With NYC restaurants increasingly going high-tech, one enterprising omakase restaurant is reverting back to the drawing board — by allowing customers to “dine in 2D.”
Up is down and black is white at Shirokuro, the Big Apple’s first full-service “two-dimensional” restaurant in the East Village, which evokes eating inside a pop-up graphic novel.
And they don’t need tech to achieve it. The interior of the restaurant — its name means “black and white” in Japanese — is meticulously hand-illustrated with various patterns, including pinwheel-like flourishes on the floor, stylized wall portraits and shelf, seat and table depictions drawn to look 3D.
Conversely, the actual seats and tables are white with black trim, making it hard to tell where the 2D and 3D worlds collide — if customers aren’t careful, they’ll walk into a chair.
Designers even placed specially crafted paper flowers inside real vases to enhance the effect.
“[Shirokuro is] where you are able to immerse yourself in the art,” co-owner James Lim, 49, told The Post.
This illusion was made possible by art director Mirim Yoo, a veteran of the luxury makeup industry who reportedly took three months to draw the space into existence, as demonstrated in multiple videos on Shirokuro’s TikTok account.
Yoo, who brokers real estate part time with Compass, said she wanted to make patrons feel like they “fell into a sketchbook.”
Lim opened Shirokuro in March with co-founder Alex Kim, both originally inspired by a trip to Asia.
“When I was in Korea 10 years ago, it was super popular,” said the restaurateur, who also helmed the Korean restaurant and lounge Noflex in NYC’s Koreatown. “I saw that first concept and I was like, ‘We need something like that in New York City.'”

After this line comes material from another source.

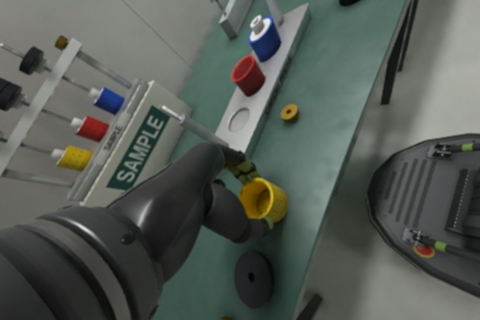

The 2D craze is said to have originated in Seoul in 2017 at the now-shuttered Café Yeonnam-dong 239-20 — whereupon the phenomenon took Asia by storm.
Then, like every Far East cultural fad from Pokémon to K-pop, this “sketchy” trend moved West with restaurants opening in Paris, Dallas, Chicago and countless other cities, each with differing motifs.
“Trends from Asia take a while to get here,” Lim said.
Of course, it took months to open since everything is hand-sketched, but Lim said they opted for custom illustrations for a “personal touch.”
“We didn’t want it to be like wallpaper,” he said. “We wanted to have the artist’s hands in every aspect of the restaurant, from the walls to the floors to the tables and chairs. That way it’s not mass-produced.”
Another way Shirokuro hopes to stand out? The food, which is far from monochrome.
Shirokuro offers a kaleidoscopic array of sushi, which, when contrasted with the spartan surroundings, makes 2D diners feel like Dorothy stepping from sepia tone into technicolor in the “Wizard of Oz.”
Along with standard nigiri classics such as amberjack and fatty tuna, offerings include remixes like minced tuna topped with caviar and Chawanmushi (Japanese egg custard) and sea urchin that melts in your mouth like marine baby food.
The menu and prices haven’t been finalized, but right now, diners can choose between a 10-course omakase meal for $50 or a 16-course option currently listed at $80.
A la carte options, meanwhile, include a solid deal of three rolls for $25.
Lim’s hope is that the memory of the flavor lingers long after the environment’s novelty wears off.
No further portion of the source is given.